Still searching for GST
Still Searching for GST. While there has never been any disagreement between the central and state governments on the benefits of a comprehensive...
Introduction of the GST Bill in Parliament does not mean all the contentious issues have been sorted out
But given past experience, one is uncertain about what could finally happen to the bill, especially because there remains an ambivalence on a number of contentious issues, including the all important one of the rate of the new tax.
The 2014 bill visualises a dual GST that would be levied both by the centre and the states on an overlapping tax base. It provides simultaneous power to union and state legislatures to legislate on the GST.
The Centre would levy a Central Goods and Services Tax (CGST), the states a State Goods and Services Tax (SGST), and the Centre would levy and collect the Integrated Goods and Services Tax (IGST) on all interstate supply of goods and services, and distribute the IGST proceeds among the states.
All goods and services other than alcohol (for human consumption) are to be under the GST. A uniform rate across the country appeals to trade and industry.

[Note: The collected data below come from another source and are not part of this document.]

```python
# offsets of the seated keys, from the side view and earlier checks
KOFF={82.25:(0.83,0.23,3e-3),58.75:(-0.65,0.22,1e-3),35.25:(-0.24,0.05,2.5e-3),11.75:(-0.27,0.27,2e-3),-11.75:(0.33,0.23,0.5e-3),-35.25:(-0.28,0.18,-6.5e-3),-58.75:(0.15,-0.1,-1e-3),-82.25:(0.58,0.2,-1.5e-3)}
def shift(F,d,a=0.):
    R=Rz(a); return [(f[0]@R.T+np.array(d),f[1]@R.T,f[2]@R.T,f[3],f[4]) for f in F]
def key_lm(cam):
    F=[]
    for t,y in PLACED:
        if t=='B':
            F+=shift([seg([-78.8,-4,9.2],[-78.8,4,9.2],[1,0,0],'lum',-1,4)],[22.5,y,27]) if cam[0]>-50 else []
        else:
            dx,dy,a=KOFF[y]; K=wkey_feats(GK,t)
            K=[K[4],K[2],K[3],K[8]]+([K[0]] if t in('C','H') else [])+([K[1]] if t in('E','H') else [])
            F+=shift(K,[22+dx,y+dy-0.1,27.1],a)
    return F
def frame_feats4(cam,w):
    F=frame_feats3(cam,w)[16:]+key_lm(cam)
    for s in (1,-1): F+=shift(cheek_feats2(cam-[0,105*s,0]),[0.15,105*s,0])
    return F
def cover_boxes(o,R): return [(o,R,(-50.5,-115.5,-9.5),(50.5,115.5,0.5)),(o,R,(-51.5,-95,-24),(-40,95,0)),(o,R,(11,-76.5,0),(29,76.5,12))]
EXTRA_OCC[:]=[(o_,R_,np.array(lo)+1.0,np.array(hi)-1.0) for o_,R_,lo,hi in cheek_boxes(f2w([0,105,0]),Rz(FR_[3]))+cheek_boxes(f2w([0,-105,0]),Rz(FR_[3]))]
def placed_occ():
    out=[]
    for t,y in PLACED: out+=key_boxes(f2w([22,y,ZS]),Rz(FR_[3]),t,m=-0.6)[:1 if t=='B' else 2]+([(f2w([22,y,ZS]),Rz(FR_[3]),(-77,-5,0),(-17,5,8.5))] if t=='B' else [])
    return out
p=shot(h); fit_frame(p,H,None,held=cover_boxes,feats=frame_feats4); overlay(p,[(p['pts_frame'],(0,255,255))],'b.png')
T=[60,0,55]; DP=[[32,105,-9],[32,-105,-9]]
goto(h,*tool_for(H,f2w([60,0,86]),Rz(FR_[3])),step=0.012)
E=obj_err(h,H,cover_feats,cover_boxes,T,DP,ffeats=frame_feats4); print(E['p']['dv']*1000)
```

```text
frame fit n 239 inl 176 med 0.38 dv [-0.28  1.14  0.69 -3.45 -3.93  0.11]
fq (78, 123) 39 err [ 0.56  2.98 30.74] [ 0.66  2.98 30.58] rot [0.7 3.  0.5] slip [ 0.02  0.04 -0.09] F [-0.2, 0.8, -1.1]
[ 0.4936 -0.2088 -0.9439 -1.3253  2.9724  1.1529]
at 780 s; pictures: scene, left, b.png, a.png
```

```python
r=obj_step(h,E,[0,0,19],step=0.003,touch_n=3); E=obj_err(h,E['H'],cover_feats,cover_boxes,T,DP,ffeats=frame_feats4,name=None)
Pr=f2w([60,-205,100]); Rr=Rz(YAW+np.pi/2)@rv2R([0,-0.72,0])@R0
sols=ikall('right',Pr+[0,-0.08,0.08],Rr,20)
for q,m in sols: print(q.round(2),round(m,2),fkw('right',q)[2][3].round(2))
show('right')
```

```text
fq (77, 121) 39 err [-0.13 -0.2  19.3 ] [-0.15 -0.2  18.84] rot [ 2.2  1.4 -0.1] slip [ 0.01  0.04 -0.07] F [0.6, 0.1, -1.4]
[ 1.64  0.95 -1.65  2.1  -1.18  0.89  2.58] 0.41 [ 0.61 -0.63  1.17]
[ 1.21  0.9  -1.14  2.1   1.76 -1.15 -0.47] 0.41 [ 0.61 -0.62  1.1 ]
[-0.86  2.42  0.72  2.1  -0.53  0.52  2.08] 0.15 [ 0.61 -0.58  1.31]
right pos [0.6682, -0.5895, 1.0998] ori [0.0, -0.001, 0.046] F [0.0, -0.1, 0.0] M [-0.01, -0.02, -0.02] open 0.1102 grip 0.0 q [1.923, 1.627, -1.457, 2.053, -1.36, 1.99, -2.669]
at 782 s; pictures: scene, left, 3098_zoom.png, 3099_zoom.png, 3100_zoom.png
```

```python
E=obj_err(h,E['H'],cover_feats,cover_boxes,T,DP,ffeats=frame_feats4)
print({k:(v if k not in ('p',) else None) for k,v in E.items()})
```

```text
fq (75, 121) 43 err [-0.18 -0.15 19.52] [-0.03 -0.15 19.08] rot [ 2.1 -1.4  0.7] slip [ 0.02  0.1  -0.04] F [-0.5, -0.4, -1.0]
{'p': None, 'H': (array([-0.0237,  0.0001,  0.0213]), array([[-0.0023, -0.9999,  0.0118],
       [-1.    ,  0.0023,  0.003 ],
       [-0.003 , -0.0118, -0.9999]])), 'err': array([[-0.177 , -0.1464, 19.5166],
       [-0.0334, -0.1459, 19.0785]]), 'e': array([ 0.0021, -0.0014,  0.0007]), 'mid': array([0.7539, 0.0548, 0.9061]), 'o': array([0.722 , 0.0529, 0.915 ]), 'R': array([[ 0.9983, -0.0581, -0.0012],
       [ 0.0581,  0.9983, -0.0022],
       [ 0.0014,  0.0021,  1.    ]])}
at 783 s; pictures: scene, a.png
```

However, the question is if such harmonisation should be at the cost of fiscal autonomy. If the need to develop a common market dictates such a harmonisation, what is the extent of autonomy that a state should agree to surrender when deciding on the extent of variation in a narrow band? A state’s ability to levy a tax should mean the ability to fix the tax rate as well.
It needs to be noted that tax harmonisation does not only mean harmonisation of rates but harmonisation of many other processes within the tax system to facilitate easy tax compliance by business and industry. A uniform rate is no guarantee of creation of a common market, if the tax compliance processes remain very complex and different across states.
A huge compromise in the design of the GST is the proposal to impose a “non-VATable” additional tax of not more than 1% on the supply of goods in the course of inter-state trade. This tax is to be collected for a period not exceeding two years, or for longer as recommended by the GST Council. This essentially means the current origin-based distortionary Central Sales Tax (CST) system will continue in the initial years of GST if not abolished after two years, resulting in significant tax exportation from the richer producing states to the poorer consuming states. In the event of revenue loss to the states – a contentious issue on which the states have stalled agreement on the GST so far – it has been proposed that the central government will provide compensation for up to five years, with the compensation on a tapering basis, 100% for the first three years, 75% in the fourth year and 50% in the fifth year.
The architecture of GST as it now stands is definitely not ideal. It is a compromise to accommodate the conflicting interests of the states and the union. Although the most significant aspect of the GST Bill is the inclusion of petroleum products under the purview of the tax at a future date, a non-VATable CST levy of 1% is another compromise on the application of a destination-based principle and continues the element of the cascading effect of indirect taxation in place.
All said and done, the speedy implementation of GST calls for a resolution of the most contentious and critical issue of the rates at which CGST and SGST are to be applied. The “flawless GST” proposed by the Thirteenth Finance Commission recommended an abysmally low combined 12% GST rate. Given much higher current rates of indirect taxation, it is certainly not possible to have a GST of 12%.
Rigorous independent studies have shown that a combined GST that will minimise revenue loss initially to the states (and thereby reduce the compensation that the Centre will have to pay) must be around 20%. (http://www.epw.in/)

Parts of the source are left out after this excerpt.